Masili afirmou, ainda, que a expansão da demanda por minerais críticos como uma transformação estrutural da economia global, além de trazer destaque à centralidade da soberania para os países produtores.
“O Brasil tem trabalhado para fortalecer a governança do setor mineral, assegurando a soberania sobre seus recursos e promovendo o aproveitamento estratégico das nossas potencialidades, em equilíbrio à cooperação internacional. A integração regional é fundamental para que possamos avançar de forma coordenada e responsável diante desse novo cenário de demanda global”, destacou Masili.
Para o MME, a soberania nacional se define na capacidade do país de definir sua própria estratégia de aproveitamento dos recursos minerais, estabelecer de forma autônoma a inserção nas diferentes etapas das cadeias de valor.
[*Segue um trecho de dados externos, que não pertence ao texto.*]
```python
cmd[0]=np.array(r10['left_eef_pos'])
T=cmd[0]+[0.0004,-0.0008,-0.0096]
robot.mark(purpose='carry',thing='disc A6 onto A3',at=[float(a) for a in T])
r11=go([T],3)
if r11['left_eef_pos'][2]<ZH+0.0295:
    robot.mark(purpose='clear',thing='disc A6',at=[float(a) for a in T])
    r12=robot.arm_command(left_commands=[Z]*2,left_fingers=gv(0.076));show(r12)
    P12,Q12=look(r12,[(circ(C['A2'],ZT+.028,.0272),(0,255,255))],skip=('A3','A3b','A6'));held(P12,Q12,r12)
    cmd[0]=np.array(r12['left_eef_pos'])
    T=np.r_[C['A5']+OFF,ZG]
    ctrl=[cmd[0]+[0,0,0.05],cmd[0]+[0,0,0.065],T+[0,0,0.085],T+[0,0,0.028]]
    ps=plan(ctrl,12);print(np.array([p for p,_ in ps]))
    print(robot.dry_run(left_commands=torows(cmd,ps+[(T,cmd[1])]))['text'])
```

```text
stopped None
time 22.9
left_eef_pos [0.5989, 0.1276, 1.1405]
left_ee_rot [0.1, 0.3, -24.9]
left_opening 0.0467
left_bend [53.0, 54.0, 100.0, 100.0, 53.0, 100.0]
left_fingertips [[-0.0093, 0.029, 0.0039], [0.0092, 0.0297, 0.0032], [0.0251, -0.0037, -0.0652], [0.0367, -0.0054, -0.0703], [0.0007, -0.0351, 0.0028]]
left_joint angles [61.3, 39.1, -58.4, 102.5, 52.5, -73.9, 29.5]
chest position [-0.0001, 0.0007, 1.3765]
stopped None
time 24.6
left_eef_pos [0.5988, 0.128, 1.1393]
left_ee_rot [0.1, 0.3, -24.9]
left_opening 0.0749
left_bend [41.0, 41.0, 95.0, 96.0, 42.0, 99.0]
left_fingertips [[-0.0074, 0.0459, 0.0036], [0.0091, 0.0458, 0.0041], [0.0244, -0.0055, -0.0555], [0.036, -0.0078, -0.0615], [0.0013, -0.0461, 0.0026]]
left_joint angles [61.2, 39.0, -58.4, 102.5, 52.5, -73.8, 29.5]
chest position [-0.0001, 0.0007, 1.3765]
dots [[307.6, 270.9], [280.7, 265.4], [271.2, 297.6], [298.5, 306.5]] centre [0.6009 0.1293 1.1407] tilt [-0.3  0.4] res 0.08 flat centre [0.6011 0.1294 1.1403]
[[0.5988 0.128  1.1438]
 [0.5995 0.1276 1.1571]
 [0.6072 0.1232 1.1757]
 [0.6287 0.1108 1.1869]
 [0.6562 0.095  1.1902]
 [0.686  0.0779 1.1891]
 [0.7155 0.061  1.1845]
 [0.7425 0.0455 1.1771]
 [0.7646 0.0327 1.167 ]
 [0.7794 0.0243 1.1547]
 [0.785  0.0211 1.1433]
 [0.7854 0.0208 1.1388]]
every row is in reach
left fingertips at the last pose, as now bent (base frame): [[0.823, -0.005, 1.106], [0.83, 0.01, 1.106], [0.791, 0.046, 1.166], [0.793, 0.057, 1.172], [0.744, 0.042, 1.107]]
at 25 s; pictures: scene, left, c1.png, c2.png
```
Além disso, converter suas vantagens geológicas em desenvolvimento econômico e tecnológico, de modo que essa transformação contribua para uma transição energética justa, inclusiva e ambientalmente sustentável ao Brasil.
A participação brasileira no encontro reforça o compromisso do MME com o fortalecimento da cooperação internacional e com a construção de uma mineração cada vez mais moderna, sustentável e integrada às agendas de transição energética, desenvolvimento econômico e segurança continental.
Demais temas da Conferência
Ainda durante o encontro foi avaliado também o Plano Bienal 2026-2028, que visa fortalecer a governança da mineração, aprimorar os padrões ambientais e sociais e promover a integração regional entre países no setor. A reunião foi organizada pela Presidência Pro Tempore da República Dominicana, em conjunto com a Comissão Econômica para a América Latina e o Caribe (Cepal) e o Natural Resources Canada (NRCan).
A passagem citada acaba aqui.